I perceive myself as what most millennials would call a “hot mess”. As a young attending having love affairs with Cabernet Sauvignon and The Bachelor, the imposter syndrome that I have is real. Sometimes I even feel as though any resident who asks for my mentorship really needs their head examined. Despite how I view myself, I clearly must be doing something right. Or maybe, just maybe, I was surrounded by the right people at the right time that ever so perfectly steered me in the right direction knowing that I had the tenacity to thrive in situations that even Waste Management would steer clear from.

The first mentor that I ever really had was my dad. A Marine during ‘Nam and a career Fire Captain, my dad is a “take no crap” kind of guy. He is a bulldozer and only has ever succumbed to the rulers of the nuns who taught him in elementary school. He is my hero and I always have tried to emulate him. One day when I was 16—as he was picking me up after my summer job as a lifeguard—we got into a deep conversation, and he gave me the single, best piece of advice that I have ever received. “Every decision you make in life—good or bad—will have consequences”. As a 16-year-old, this blew my mind; but I knew that he was spot on. I thought back on the decisions that I made as a kid, and the one that immediately stood out was having to choose between playing soccer or gymnastics year-round. At the time, I was looking at colleges that I could play soccer for while also focusing on medical school preparation. The college that was at the top of my list literally didn’t have a gymnastics team. The college that I ended up attending would not have even made it to my list if I had chosen to pursue gymnastics. Crazy, right? My life could likely have taken a totally different trajectory.

I will say that outside of my dad (and mom of course!), my mentorship through college was pathetic all things considered. Hell, I was told by my mentor in college that I wasn’t serious enough for medical school—only to find out later that she didn’t get in herself and was probably just trying to discourage me like the bitter person that she was. But, as the feminist movement says, “Nevertheless, she persisted.” My first real academic mentors were Drs. Jim Peterson and Linda Pearce, who welcomed me with open arms into their lab. They knew that I had no experience but was motivated, punctual, and had a great attitude. I consider them my angels in disguise when it comes to my academic successes. They taught me how to critically read and write while also showing me that even though your research fails most of the time, what you learn from it will make your next project better.

Applying to medical school was a confusing process with limited guidance. My aunt was a CRNA and tried to help me (God bless her), but she didn’t know what was important for medical school. She did, however, give me the opportunity to shadow anesthesiologists at the hospital that she worked at which made me completely fall in love with the field that I practice in today. Despite being clueless on how to get where I wanted to go, my aunt provided me with the opportunity to figure out what my end goal was: Adult Cardiothoracic Anesthesiology. Navigating through medical school and the residency application process was daunting and confusing. There were so many things I would have done differently had I known but little did I realize that as I was trying to navigate blindly, I was forging my own path to the University of Pittsburgh Medical Center where I would be surrounded with a plethora of what you would call academic mentors.
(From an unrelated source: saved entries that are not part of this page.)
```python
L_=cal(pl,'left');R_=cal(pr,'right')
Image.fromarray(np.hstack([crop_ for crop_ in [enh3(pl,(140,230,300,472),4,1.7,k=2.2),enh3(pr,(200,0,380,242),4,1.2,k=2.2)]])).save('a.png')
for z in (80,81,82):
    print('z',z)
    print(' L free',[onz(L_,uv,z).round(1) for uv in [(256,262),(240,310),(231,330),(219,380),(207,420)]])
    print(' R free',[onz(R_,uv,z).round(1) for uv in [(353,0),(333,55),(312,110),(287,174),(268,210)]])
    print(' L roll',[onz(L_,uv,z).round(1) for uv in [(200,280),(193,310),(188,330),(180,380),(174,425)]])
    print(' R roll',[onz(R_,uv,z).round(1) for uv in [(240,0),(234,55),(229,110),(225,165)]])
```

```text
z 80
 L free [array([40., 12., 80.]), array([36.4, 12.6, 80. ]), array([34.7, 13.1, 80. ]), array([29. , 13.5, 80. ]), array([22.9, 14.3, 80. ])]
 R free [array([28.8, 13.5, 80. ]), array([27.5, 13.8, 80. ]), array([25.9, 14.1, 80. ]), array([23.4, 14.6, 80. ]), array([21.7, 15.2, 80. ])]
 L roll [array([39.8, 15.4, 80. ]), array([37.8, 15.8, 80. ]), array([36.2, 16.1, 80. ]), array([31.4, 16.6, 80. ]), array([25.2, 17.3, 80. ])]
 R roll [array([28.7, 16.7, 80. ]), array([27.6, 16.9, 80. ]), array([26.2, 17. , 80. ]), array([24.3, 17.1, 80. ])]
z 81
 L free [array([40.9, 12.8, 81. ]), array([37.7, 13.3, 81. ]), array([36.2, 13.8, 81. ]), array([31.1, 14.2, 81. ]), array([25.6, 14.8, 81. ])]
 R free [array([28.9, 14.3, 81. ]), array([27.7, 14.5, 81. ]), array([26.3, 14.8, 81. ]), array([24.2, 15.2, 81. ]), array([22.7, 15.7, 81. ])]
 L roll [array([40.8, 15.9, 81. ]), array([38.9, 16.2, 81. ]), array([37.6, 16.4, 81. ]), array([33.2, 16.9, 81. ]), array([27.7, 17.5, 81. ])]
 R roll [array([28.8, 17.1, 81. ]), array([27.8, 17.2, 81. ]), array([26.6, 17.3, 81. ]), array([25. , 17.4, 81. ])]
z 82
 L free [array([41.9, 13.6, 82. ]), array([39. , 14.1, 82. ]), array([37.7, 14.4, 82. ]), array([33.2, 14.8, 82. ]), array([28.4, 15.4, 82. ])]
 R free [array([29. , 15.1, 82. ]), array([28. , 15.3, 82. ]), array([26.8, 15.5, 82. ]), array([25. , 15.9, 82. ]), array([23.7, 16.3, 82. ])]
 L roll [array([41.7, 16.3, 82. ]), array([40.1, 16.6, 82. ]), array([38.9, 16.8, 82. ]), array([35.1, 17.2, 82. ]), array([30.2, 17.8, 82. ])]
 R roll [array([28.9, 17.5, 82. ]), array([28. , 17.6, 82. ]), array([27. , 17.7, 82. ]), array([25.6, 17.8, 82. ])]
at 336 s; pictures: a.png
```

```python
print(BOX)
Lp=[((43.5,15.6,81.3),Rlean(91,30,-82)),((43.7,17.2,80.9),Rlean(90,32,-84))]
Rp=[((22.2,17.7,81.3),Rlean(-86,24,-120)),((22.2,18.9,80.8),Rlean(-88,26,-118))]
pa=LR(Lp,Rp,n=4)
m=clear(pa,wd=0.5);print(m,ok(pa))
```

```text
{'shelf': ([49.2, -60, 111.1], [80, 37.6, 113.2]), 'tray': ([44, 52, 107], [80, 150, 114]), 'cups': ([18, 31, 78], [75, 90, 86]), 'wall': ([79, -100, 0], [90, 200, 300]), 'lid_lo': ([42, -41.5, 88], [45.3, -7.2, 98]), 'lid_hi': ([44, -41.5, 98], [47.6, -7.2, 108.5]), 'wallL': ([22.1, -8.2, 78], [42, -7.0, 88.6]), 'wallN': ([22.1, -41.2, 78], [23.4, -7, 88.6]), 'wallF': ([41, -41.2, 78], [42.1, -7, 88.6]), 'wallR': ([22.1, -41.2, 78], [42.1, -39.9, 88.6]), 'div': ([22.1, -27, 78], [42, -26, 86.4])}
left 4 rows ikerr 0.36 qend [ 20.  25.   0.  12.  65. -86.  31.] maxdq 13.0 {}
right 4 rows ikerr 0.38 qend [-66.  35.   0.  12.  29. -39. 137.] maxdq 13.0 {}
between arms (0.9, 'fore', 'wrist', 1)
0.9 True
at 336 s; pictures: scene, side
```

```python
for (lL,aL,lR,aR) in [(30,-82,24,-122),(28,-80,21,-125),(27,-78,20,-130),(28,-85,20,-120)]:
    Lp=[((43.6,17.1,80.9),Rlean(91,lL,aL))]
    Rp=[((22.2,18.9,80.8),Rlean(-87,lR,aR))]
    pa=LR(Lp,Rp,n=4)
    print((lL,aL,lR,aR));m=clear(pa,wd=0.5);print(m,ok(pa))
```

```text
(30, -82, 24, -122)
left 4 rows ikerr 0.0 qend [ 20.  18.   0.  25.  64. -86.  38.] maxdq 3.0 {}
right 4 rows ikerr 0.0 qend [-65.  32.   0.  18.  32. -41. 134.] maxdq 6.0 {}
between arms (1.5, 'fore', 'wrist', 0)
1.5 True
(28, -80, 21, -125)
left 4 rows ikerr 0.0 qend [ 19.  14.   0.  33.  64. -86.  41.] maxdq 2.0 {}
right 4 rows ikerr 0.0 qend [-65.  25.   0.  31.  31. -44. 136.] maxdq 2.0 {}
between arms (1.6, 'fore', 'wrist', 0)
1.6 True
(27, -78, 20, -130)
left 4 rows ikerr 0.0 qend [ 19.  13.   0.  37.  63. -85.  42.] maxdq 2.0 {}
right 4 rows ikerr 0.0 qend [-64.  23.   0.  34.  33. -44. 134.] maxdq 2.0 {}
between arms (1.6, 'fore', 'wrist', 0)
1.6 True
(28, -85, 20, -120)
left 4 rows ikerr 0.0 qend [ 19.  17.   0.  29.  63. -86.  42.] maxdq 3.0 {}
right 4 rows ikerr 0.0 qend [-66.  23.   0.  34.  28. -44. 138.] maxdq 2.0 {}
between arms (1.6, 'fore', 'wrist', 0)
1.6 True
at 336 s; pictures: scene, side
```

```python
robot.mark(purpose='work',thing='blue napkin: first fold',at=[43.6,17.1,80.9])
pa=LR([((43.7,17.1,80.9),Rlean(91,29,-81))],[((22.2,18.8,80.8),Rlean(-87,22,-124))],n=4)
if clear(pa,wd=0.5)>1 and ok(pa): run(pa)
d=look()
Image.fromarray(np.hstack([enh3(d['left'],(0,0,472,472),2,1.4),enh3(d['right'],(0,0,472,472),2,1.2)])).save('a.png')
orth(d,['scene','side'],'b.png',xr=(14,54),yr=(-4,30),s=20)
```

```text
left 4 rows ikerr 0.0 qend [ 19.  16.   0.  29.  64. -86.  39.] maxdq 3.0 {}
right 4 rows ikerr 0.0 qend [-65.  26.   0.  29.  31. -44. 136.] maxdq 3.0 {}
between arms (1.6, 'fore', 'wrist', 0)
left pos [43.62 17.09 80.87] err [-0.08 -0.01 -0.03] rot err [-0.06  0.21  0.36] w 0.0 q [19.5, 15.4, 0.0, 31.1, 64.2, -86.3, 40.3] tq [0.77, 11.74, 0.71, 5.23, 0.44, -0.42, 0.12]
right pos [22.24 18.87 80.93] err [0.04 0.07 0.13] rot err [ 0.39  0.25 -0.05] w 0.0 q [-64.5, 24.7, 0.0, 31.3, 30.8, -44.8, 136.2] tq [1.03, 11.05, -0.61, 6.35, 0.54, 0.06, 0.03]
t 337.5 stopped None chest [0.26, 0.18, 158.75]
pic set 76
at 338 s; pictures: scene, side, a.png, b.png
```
I think when we hear the word “mentor” we automatically associate mentor with a professional colleague who is older, has more experience and has “been there, done that”. However, our professional endeavors should not encompass our lives (in theory) and we really need to expand our thoughts on the definition of a mentor. Mentors can be anywhere—they can be family, friends, religious community associates, colleagues, neighbors, even Peloton instructors. Mentors don’t even really have to be people as they can be books, nature or even a podcast. Mentors can be right in front of us when we don’t even really know it, setting examples or displaying attributes that we would like to emulate. Lastly—we can’t forget about ourselves. We can be our own mentors by using the things that we have learned in our lives—or even gut feelings—to guide our decisions; because, as my dad said, they all have consequences. Don’t forget about yourself. It took me a long time to realize that I made it far on practical advice and having a big cheering section.

As humans we are dynamic beings—how we find mentorship and guidance will be as equally dynamic. We need to keep our eyes open, and ears peeled to make sure that we expand our idea of a mentor that is outside of the academic box. In order to be successful academically, I realize that I need to make sure that I optimize myself as a well-rounded being outside of the academic realm. I have found that holding on to tidbits of practicality and using the “street smarts” developed by my non-academic mentors has been valuable for assessing and proceeding with different facets of life. If there is a will, there is a way—even if you only have yourself. If not, you can always crack a bottle of Cab and turn on The Bachelor to regroup—I promise, it works!